Era início dos anos 1990. Babinski e Lídia percorreram os 1.800 quilômetros que separam Brasília de Várzea Alegre de ônibus. Desembarcaram em um ponto da estrada próximo à zona rural onde os parentes dela viviam da agricultura familiar. Era fim de tarde e, no acostamento, dezenas de familiares de Lídia esperavam o casal.

“Eu vi nesta cena os valores familiares que eu buscava, de união”, diz Babinski. O acolhimento dos parentes da esposa o fez desistir de morar no Crato, uma cidade próxima que Babinski compara com o Rio de Janeiro dos anos 1930. Comprou um terreno em Várzea Alegre que batizou de Sítio Exu e decidiu viver naquele lugar onde ainda não existia sequer energia elétrica —uma estrutura bem diferente de hoje.
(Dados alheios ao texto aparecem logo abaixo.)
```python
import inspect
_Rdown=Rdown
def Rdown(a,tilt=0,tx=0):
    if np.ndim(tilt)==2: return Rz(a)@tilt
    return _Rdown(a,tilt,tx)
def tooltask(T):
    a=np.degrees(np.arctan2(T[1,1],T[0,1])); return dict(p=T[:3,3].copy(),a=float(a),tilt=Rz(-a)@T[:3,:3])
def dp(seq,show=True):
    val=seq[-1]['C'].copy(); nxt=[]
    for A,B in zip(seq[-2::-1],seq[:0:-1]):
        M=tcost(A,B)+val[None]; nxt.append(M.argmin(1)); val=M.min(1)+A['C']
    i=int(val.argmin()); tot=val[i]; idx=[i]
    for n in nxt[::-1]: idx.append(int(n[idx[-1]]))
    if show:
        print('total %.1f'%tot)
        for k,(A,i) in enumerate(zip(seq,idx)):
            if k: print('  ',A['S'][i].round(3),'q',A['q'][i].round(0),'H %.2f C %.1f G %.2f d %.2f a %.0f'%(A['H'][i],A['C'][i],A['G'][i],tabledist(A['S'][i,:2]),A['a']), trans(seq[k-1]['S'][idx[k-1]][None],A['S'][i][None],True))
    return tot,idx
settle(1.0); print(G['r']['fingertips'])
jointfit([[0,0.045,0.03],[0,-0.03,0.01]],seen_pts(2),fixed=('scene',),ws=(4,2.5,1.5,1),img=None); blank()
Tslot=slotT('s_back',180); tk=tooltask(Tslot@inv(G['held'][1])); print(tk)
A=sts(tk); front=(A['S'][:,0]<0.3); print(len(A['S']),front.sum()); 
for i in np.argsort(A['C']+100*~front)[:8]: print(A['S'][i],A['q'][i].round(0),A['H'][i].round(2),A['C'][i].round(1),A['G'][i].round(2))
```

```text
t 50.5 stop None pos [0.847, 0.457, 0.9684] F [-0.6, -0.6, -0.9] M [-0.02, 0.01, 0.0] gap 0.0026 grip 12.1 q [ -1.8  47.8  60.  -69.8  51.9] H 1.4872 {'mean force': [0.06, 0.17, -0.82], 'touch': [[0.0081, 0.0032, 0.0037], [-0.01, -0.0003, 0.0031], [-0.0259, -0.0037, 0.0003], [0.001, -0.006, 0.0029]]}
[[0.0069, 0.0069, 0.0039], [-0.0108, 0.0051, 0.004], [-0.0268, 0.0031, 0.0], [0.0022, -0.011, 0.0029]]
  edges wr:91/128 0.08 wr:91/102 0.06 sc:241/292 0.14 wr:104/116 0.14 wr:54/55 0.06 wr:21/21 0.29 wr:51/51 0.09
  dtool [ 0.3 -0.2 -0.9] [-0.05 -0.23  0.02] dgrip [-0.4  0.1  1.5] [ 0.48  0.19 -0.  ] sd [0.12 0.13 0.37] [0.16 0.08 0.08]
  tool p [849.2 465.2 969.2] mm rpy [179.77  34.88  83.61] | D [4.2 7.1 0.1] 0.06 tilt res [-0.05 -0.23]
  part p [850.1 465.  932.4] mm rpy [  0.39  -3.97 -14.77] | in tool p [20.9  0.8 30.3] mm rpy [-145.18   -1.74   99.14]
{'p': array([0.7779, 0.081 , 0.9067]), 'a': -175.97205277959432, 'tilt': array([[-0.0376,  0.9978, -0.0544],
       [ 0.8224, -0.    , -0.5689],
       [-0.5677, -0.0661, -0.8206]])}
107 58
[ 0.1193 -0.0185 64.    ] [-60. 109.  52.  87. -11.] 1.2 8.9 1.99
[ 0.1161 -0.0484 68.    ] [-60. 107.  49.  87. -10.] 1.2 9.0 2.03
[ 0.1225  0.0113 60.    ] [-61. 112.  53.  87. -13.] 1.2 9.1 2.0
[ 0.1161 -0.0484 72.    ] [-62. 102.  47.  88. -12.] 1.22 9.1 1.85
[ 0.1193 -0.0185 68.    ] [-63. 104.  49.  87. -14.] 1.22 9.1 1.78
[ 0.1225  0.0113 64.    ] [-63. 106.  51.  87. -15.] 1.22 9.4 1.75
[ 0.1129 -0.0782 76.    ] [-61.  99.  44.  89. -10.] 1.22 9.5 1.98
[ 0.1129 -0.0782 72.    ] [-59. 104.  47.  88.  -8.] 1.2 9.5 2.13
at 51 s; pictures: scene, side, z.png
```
Além da casa, do ateliê e da galeria equipada com ar-condicionado, Babinski construiu ali uma piscina onde costuma fazer exercícios e ouvir jazz.

“Tudo agora sossegou. Eu aprendo com o passado”, ele diz. Conhecido na cidade como o “polonês” ou o “marido de dona Lídia”, Babinski está satisfeito com o lugar que escolheu viver.

As pequenas montanhas e árvores de aroeira que rodeiam sua casa são também sua inspiração e estão presentes em grande parte de suas pinturas junto com os personagens que permeiam sua imaginação. É naquele rincão que ele consegue superar a distância entre a sua família europeia e entregar-se a uma nova, formada em meio a um humanismo que ganha força longe das grandes metrópoles.

“Mesmo com nove anos, eu via o mundo. Vivi dentro de uma guerra. Aqui eu encontrei as sementes de uma resistência que eu almejava, não nego isso”, ele diz. Babinski se refere ao sonho de uma sociedade sem repressão policial. “Isso aqui é um milagre.

Vivo numa região privilegiada, que está tendo os benefícios de um mínimo de atenção pra resolver coisas como eletricidade. Tudo dentro de uma tessitura familiar forte que ainda existe”, explica, pausando a voz por alguns segundos porque está prestes a fazer uma constatação. “Tradição, família e propriedade, né”, diz às gargalhadas. “Mas é isso”.